Simultaneously, abrB transcription is repressed, which lifts the inhibiting action of this repressor on sporulation 46. In addition, the sinI gene is expressed to give rise to a SinR antagonist that inhibits the repressing action of SinR on genes involved in biofilm formation and sporulation processes 18,47. In conjunction with specific sigma factors σA and σH sufficient levels of Spo0A~P are responsible for the first cellular responses to the nutrient limiting environment.

 

Phosphorelay

The main function of the phosphorelay is to sense and respond to environmental stimuli and to transfer the response signal in the form of phosphoryl flux throughout the relay. Within this process five kinases (KinA – KinE) are involved that are subjected to autophosphorylation. Despite repeated efforts, the exact stimuli to activate these kinases are still unknown. A recent publication, however, describes pyruvate, propionate and butyrate as possible ligands for the KinD kinase 48, providing new leads for identification of signals that cause entry into sporulation.

Transfer of the phosphoryl groups by the kinases to the response regulator Spo0F and phosphotransferase Spo0B eventually results in the phosphorylation and activation of Spo0A (reviewed in 49,50).
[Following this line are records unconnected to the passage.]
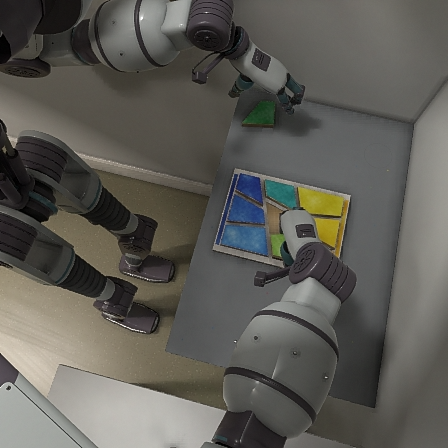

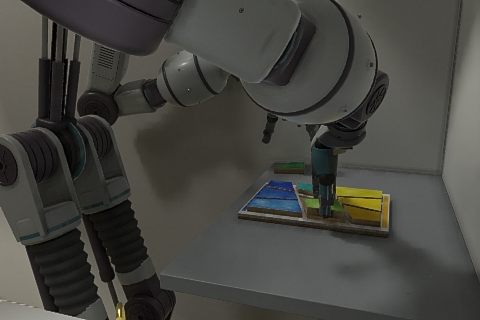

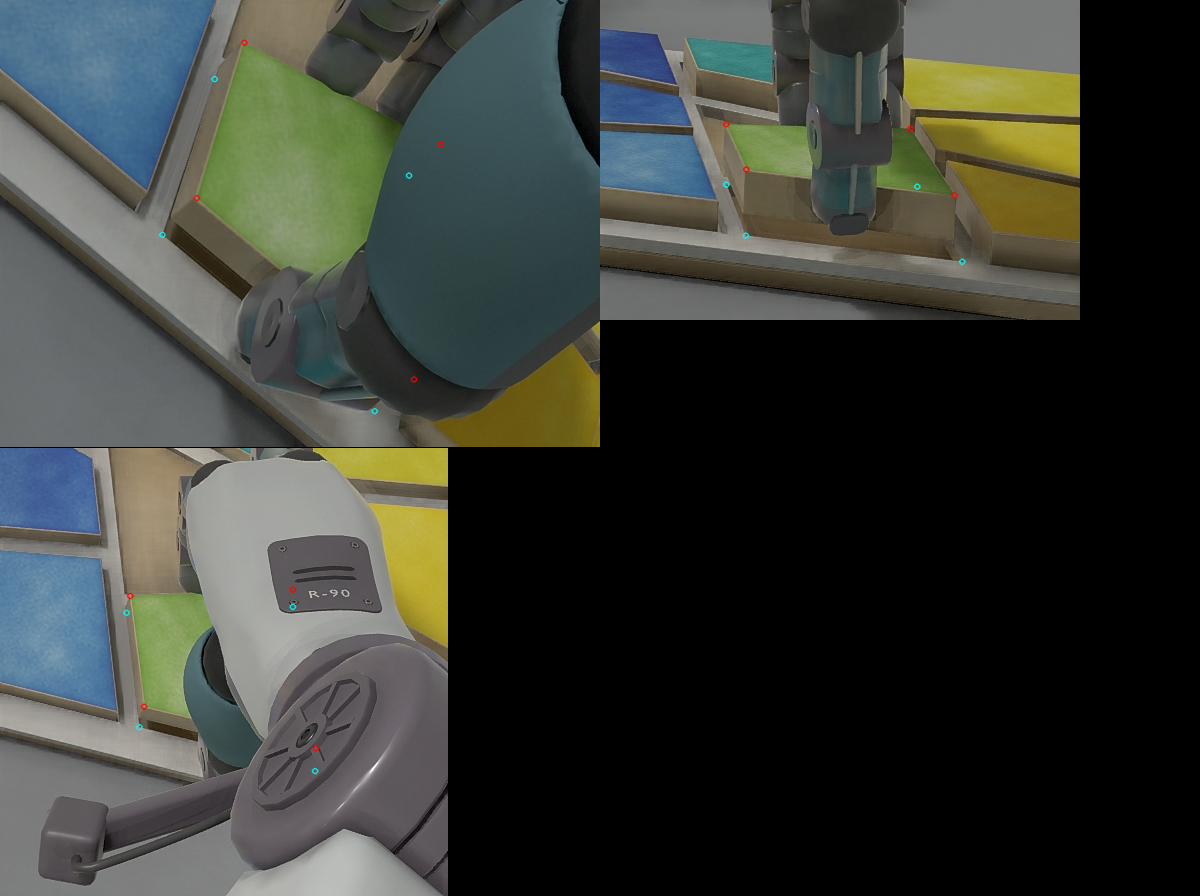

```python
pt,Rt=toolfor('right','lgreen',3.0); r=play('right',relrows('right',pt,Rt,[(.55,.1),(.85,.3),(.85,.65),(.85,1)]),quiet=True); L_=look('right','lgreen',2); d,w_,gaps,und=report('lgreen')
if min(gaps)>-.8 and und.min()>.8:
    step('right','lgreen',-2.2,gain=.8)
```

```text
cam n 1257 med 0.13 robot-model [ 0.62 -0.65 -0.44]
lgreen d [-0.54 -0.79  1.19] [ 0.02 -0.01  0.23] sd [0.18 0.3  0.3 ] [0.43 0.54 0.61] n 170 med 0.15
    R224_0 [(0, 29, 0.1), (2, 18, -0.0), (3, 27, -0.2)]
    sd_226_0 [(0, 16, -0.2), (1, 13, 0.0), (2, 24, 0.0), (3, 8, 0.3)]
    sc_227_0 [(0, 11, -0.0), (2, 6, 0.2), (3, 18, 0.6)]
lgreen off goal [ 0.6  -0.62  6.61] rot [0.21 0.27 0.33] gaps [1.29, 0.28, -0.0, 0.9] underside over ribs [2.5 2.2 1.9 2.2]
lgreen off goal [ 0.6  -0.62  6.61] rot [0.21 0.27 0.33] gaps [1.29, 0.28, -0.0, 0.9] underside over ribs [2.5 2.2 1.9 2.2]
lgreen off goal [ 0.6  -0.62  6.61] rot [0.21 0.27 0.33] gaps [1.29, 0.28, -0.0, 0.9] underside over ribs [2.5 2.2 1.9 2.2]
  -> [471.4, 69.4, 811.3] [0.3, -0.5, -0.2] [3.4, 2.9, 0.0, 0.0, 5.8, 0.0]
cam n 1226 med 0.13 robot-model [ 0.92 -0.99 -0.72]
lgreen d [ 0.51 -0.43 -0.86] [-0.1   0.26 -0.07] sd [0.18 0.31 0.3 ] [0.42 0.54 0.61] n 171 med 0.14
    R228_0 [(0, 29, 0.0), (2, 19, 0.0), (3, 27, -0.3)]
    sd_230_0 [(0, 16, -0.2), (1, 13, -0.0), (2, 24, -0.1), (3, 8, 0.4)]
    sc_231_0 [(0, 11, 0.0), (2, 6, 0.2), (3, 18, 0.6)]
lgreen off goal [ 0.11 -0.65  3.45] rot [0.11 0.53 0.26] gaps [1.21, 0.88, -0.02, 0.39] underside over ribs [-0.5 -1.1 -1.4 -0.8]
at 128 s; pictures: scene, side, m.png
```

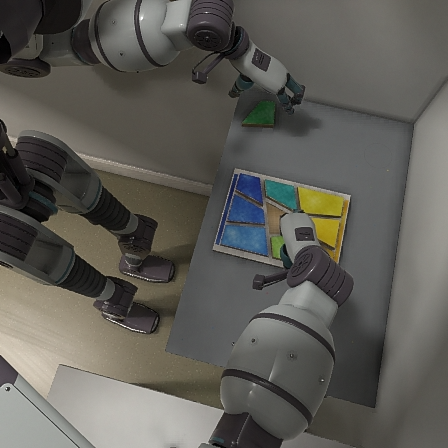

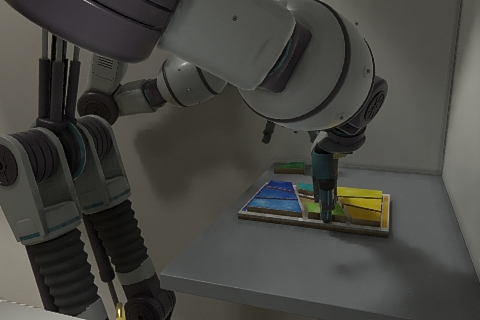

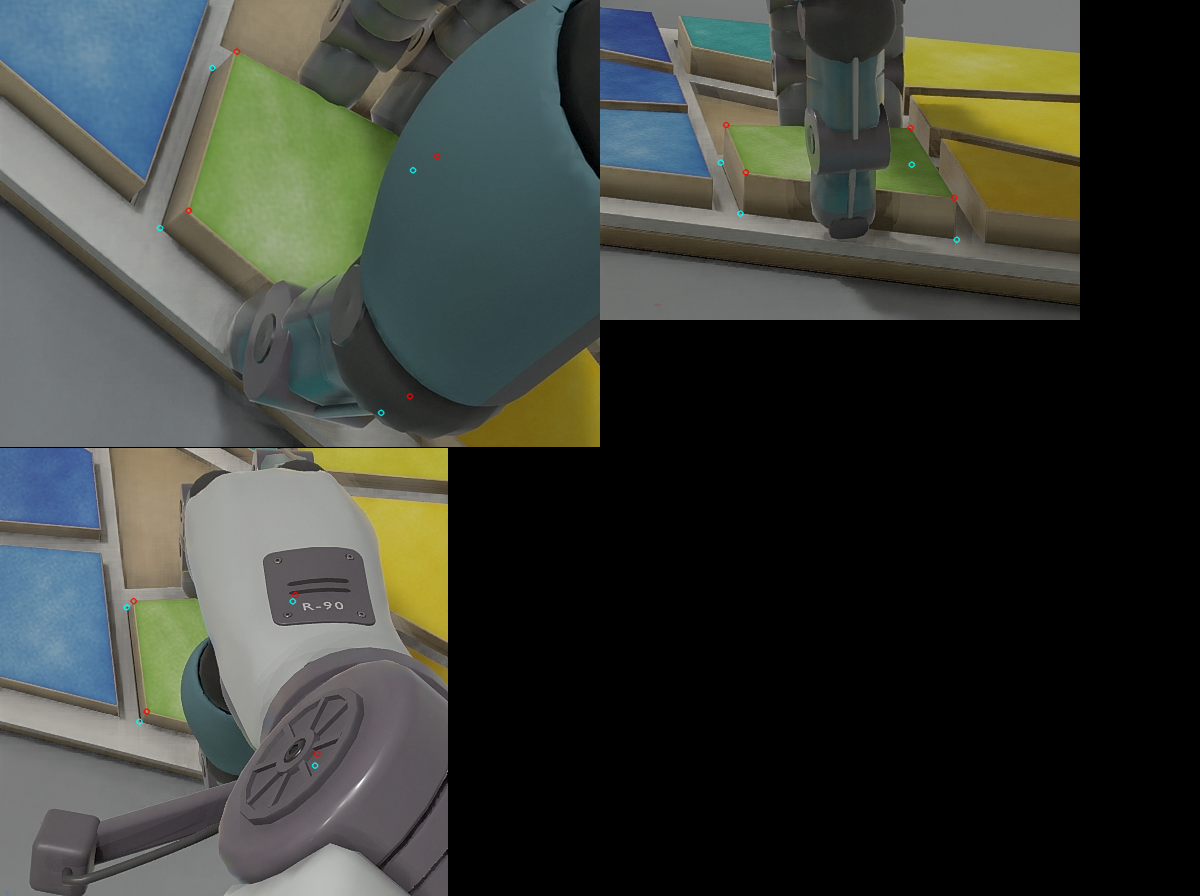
Several phosphatases that dephosphorylate Spo0A~P form part of an important system that controls the levels of phosphorylated Spo0A. The alternative sigma factor σB, known for its regulation of general stress responses, was shown to be involved in the control of Spo0A~P levels through the activation of one of the phosphatase encoding genes, spo0E 51. This indicates that not one specific, but rather several regulatory systems are responsible for establishing appropriate conditions for commitment to sporulation.

Recently, several independent reports have indicated that the origin of heterogeneity in the sporulation process can be traced back to dynamics in the regulation of individual phosphorelay components 41,52,53,54,55 and that pulsed positive feedback loops involving Spo0A phosphorylation and kinase expression are essential for timing of commitment to sporulation 56.

 

 

Sporulation cycle of Bacillus subtilis

 

 

 

Schematic representation of sporulation-specific gene transcription regulation during starvation

During starvation, the main regulator of sporulation Spo0A is phosphorylated and therefore activated by the action of the phosphorelay cascade. This leads to repression (grey) and inactivation (red) of the transition stage regulators AbrB, ScoC and SinR as well as activation of sporulation-specific sigma factor σH. Active proteins are indicated as green ovals. Active sigma factors are indicated as blue hexagons. Their regulons are grouped in red lined boxes (repressed genes) and blue lined boxes (activated genes). Inactive proteins are indicated as grey and red ovals. Active and inactive genes important for the sporulation process are indicated as wide black arrows and wide grey arrows, respectively. A positive effect of proteins on gene transcription is represented by black arrowed lines, or blue arrowed lines if the positive action derives from a sigma factor. A negative effect is represented by black stopped lines. Active and inactive promoters upstream of a gene are indicated as green arrows and red arrows, respectively. Phosphate groups are indicated by P.